Nous avons donc pensé qu’il valait la peine d’organiser une conférence propre à HM au centre de Londres, mais à la seule condition que nous rompions avec toutes les règles de l’art de l’organisation de conférences académiques : nous devions le faire sans aucun budget, par une équipe entièrement volontaire, sans grande dépense liée aux salles, au logement et aux déplacements des participants et nous devions avoir tout le contrôle du planning – nous évitant par là le danger de devenir une simple façade ou paravent, à la manière du Left Forum à New York, entièrement colonisé par des ateliers auto-organisés par le moindre groupuscule et la moindre revue de l’espace de la gauche radicale. Nous avons essentiellement pensé dans les termes de l’adage anglais build it and they will come. Et à notre grande joie, ça a marché.
La conférence est désormais un événement majeur de la gauche intellectuelle anglophone (désormais en partenariat avec les rencontres annuelles de lancement du Socialist Register – une revue fondée en 1964 par E.P. Thompson, John Saville et Ralph Miliband – et avec le prestigieux Isaac and Tamara Deutscher Memorial Prize Lecture).
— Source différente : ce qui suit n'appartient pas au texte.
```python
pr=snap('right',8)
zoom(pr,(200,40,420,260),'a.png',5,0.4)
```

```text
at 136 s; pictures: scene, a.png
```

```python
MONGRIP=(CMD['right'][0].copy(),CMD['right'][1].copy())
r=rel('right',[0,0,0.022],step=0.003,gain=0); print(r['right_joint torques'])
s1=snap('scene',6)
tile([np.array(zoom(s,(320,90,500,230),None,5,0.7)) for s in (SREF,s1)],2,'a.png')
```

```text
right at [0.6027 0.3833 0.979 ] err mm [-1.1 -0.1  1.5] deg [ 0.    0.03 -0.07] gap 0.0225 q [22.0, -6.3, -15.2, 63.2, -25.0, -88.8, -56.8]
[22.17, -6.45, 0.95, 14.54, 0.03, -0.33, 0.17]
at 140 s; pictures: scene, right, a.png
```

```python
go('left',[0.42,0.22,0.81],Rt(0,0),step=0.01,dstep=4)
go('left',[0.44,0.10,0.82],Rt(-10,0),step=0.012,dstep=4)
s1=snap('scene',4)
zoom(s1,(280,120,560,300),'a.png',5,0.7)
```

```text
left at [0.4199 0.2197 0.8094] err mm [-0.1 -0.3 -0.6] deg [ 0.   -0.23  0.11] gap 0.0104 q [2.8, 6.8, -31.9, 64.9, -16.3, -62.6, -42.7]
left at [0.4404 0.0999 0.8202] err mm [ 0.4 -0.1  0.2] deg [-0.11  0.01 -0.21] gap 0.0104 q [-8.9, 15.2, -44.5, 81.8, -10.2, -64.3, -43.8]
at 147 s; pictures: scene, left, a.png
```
Pourquoi avoir choisi ce terme, Historical Materialism ? Dans le contexte français, cette appellation peut sembler bien orthodoxe (« matérialisme historique »). Or, on a plutôt l’impression que HM sous ses diverses déclinaisons développe un rapport «ouvert » à la théorie marxiste. Est-ce que tu peux revenir sur cette ouverture, notamment sur les thématiques, les courants, les auteurs et autrices, que cette attitude a permis (ou tenté) de faire émerger ?
Comme je l’ai dit, la revue est le fruit d’une étrange période intervallaire, entre le long hiver postmarxiste et le printemps précoce de la théorie marxiste aujourd’hui sous nos yeux. Dans cette longue période de défaite et d’hibernation, le marxisme anglophone a trouvé différentes stratégies de survie : les deux postures extrêmes étaient soit le retranchement dans une forme défensive de « Maginot-marxisme », soit la mutation dans un discours super abstrait, froid et académique, explicitement déconnecté de tout mouvement social et politique (à la manière du « No Bullshit Marxism Group » des soi-disant « marxistes analytiques »). Il y avait cependant une troisième voie suivie par beaucoup, consistant à « relooker » le marxisme, lui donner un nouveau label tout en conservant ses concepts centraux, détachés de toute association avec le stalinisme ou avec les ratés de la gauche révolutionnaire. C’est ce qui s’est révélé être le cas, à mes yeux, de beaucoup de mouvances théoriques nouvelles comme le « réalisme critique », les différents courants de « géographie radicale », la portion la plus matérialiste des « études culturelles » (adeptes du « matérialisme culturel » à la suite de Raymond Williams), etc. L’extrême gauche peut bien se moquer du caractère « dépolitisant » ou « académique » de ces démarches, mais celles-ci ont eu la capacité de conserver des places au sein de l’université et d’y développer et débattre des idées qui étaient, dans la plupart des cas, marxistes sur le fond.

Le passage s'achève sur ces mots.